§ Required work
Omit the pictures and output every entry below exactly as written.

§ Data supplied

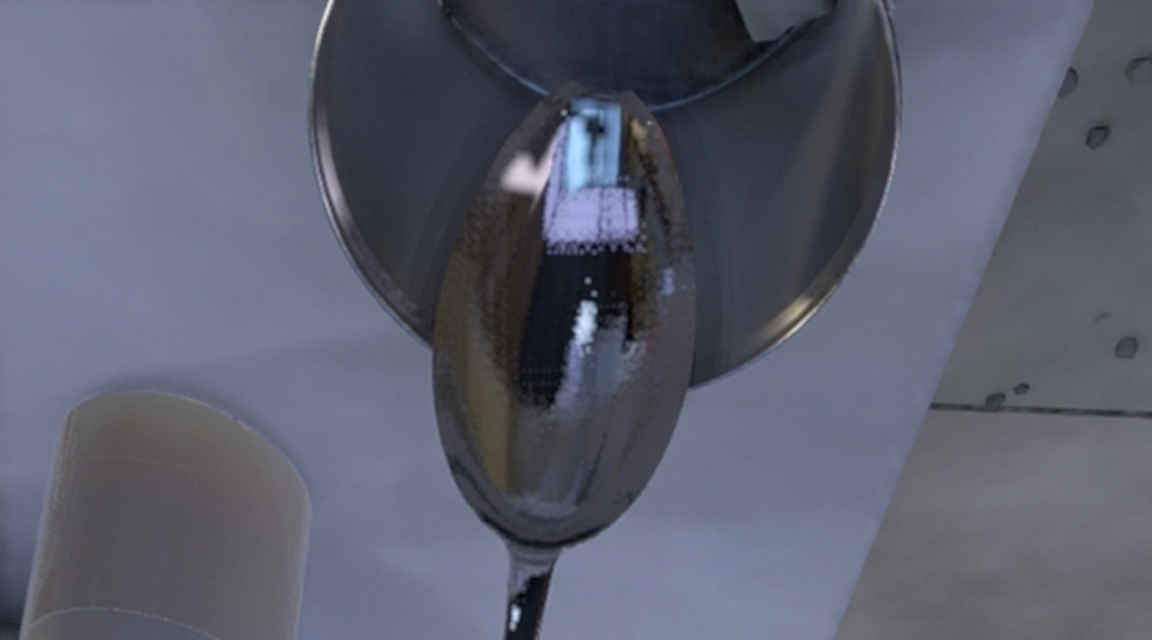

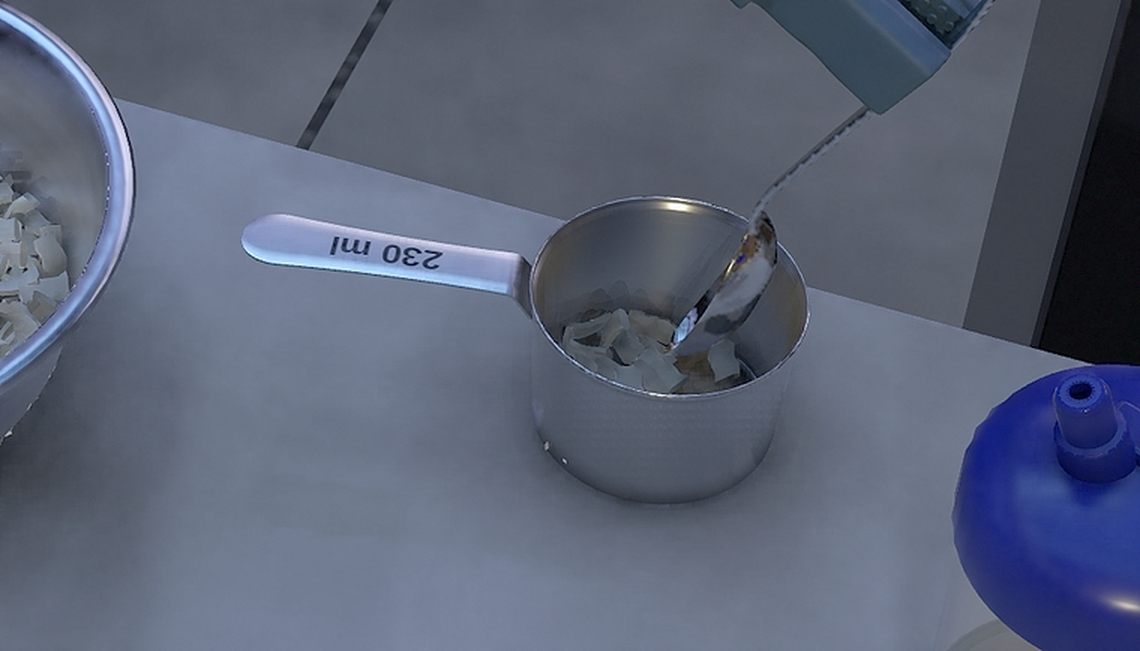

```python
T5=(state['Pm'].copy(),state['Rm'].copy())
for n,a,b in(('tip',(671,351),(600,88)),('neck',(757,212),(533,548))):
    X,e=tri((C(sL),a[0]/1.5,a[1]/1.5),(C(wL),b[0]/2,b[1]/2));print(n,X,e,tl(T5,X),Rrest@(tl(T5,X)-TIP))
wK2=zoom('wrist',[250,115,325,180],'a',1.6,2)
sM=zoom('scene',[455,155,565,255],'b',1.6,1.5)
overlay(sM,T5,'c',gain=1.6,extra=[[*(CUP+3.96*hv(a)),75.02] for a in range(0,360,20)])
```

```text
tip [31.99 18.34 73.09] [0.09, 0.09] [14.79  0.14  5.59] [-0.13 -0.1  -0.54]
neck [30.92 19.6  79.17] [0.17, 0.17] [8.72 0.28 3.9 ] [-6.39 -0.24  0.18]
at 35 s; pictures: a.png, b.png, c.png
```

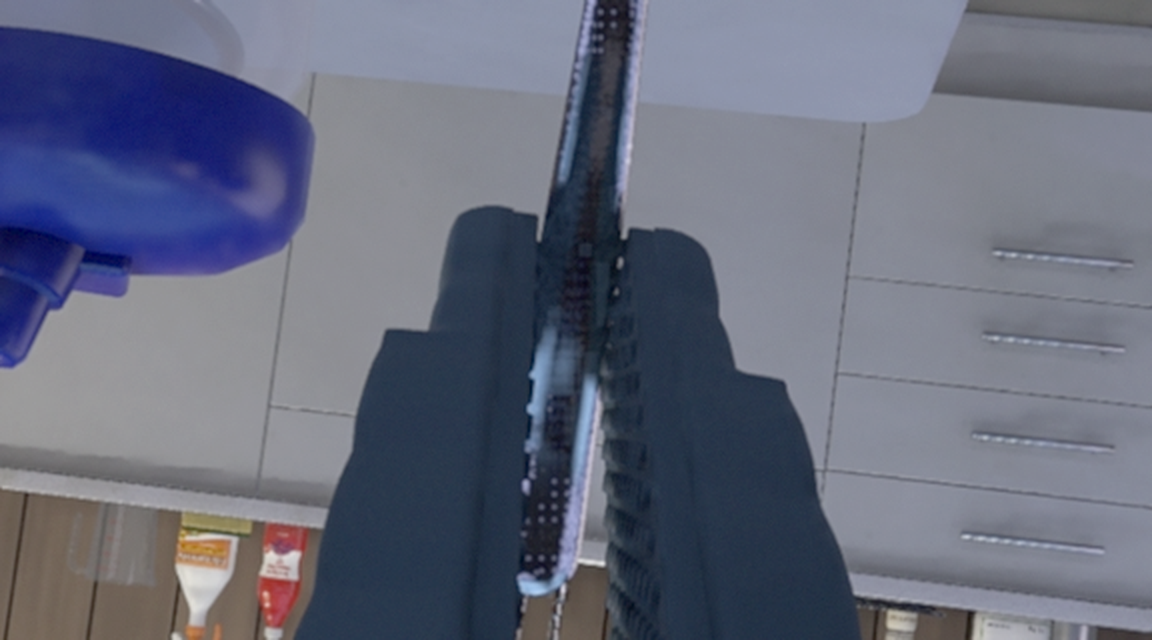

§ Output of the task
```python
T5=(state['Pm'].copy(),state['Rm'].copy())
for n,a,b in(('tip',(671,351),(600,88)),('neck',(757,212),(533,548))):
    X,e=tri((C(sL),a[0]/1.5,a[1]/1.5),(C(wL),b[0]/2,b[1]/2));print(n,X,e,tl(T5,X),Rrest@(tl(T5,X)-TIP))
wK2=zoom('wrist',[250,115,325,180],'a',1.6,2)
sM=zoom('scene',[455,155,565,255],'b',1.6,1.5)
overlay(sM,T5,'c',gain=1.6,extra=[[*(CUP+3.96*hv(a)),75.02] for a in range(0,360,20)])
```

```text
tip [31.99 18.34 73.09] [0.09, 0.09] [14.79  0.14  5.59] [-0.13 -0.1  -0.54]
neck [30.92 19.6  79.17] [0.17, 0.17] [8.72 0.28 3.9 ] [-6.39 -0.24  0.18]
at 35 s; pictures: a.png, b.png, c.png
```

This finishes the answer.